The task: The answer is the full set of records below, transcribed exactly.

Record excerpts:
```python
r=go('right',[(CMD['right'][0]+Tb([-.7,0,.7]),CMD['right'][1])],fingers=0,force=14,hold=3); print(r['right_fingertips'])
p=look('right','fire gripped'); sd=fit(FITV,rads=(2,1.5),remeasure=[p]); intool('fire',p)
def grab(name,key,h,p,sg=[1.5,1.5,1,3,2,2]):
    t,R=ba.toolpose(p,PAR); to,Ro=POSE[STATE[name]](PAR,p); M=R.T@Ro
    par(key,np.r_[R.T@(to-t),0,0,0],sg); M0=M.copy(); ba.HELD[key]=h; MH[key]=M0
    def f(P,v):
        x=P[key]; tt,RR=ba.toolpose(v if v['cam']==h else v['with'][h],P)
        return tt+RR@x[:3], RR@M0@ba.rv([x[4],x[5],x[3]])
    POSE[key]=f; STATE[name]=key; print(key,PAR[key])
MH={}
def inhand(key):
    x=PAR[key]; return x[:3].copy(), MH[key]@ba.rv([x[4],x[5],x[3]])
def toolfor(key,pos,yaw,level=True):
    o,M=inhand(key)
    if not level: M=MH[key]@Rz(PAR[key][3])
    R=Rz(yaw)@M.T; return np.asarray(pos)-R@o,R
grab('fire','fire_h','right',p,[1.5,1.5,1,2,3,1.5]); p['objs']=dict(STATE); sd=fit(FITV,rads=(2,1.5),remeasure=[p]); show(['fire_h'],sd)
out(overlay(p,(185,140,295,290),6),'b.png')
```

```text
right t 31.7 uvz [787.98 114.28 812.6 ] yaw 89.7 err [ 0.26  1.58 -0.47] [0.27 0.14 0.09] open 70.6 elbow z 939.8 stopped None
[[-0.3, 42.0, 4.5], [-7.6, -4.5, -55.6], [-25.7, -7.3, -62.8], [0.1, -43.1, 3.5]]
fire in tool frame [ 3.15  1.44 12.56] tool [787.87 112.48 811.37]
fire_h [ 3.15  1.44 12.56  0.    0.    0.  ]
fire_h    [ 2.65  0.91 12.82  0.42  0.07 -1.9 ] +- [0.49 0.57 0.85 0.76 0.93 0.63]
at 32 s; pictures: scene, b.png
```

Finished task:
```python
r=go('right',[(CMD['right'][0]+Tb([-.7,0,.7]),CMD['right'][1])],fingers=0,force=14,hold=3); print(r['right_fingertips'])
p=look('right','fire gripped'); sd=fit(FITV,rads=(2,1.5),remeasure=[p]); intool('fire',p)
def grab(name,key,h,p,sg=[1.5,1.5,1,3,2,2]):
    t,R=ba.toolpose(p,PAR); to,Ro=POSE[STATE[name]](PAR,p); M=R.T@Ro
    par(key,np.r_[R.T@(to-t),0,0,0],sg); M0=M.copy(); ba.HELD[key]=h; MH[key]=M0
    def f(P,v):
        x=P[key]; tt,RR=ba.toolpose(v if v['cam']==h else v['with'][h],P)
        return tt+RR@x[:3], RR@M0@ba.rv([x[4],x[5],x[3]])
    POSE[key]=f; STATE[name]=key; print(key,PAR[key])
MH={}
def inhand(key):
    x=PAR[key]; return x[:3].copy(), MH[key]@ba.rv([x[4],x[5],x[3]])
def toolfor(key,pos,yaw,level=True):
    o,M=inhand(key)
    if not level: M=MH[key]@Rz(PAR[key][3])
    R=Rz(yaw)@M.T; return np.asarray(pos)-R@o,R
grab('fire','fire_h','right',p,[1.5,1.5,1,2,3,1.5]); p['objs']=dict(STATE); sd=fit(FITV,rads=(2,1.5),remeasure=[p]); show(['fire_h'],sd)
out(overlay(p,(185,140,295,290),6),'b.png')
```

```text
right t 31.7 uvz [787.98 114.28 812.6 ] yaw 89.7 err [ 0.26  1.58 -0.47] [0.27 0.14 0.09] open 70.6 elbow z 939.8 stopped None
[[-0.3, 42.0, 4.5], [-7.6, -4.5, -55.6], [-25.7, -7.3, -62.8], [0.1, -43.1, 3.5]]
fire in tool frame [ 3.15  1.44 12.56] tool [787.87 112.48 811.37]
fire_h [ 3.15  1.44 12.56  0.    0.    0.  ]
fire_h    [ 2.65  0.91 12.82  0.42  0.07 -1.9 ] +- [0.49 0.57 0.85 0.76 0.93 0.63]
at 32 s; pictures: scene, b.png
```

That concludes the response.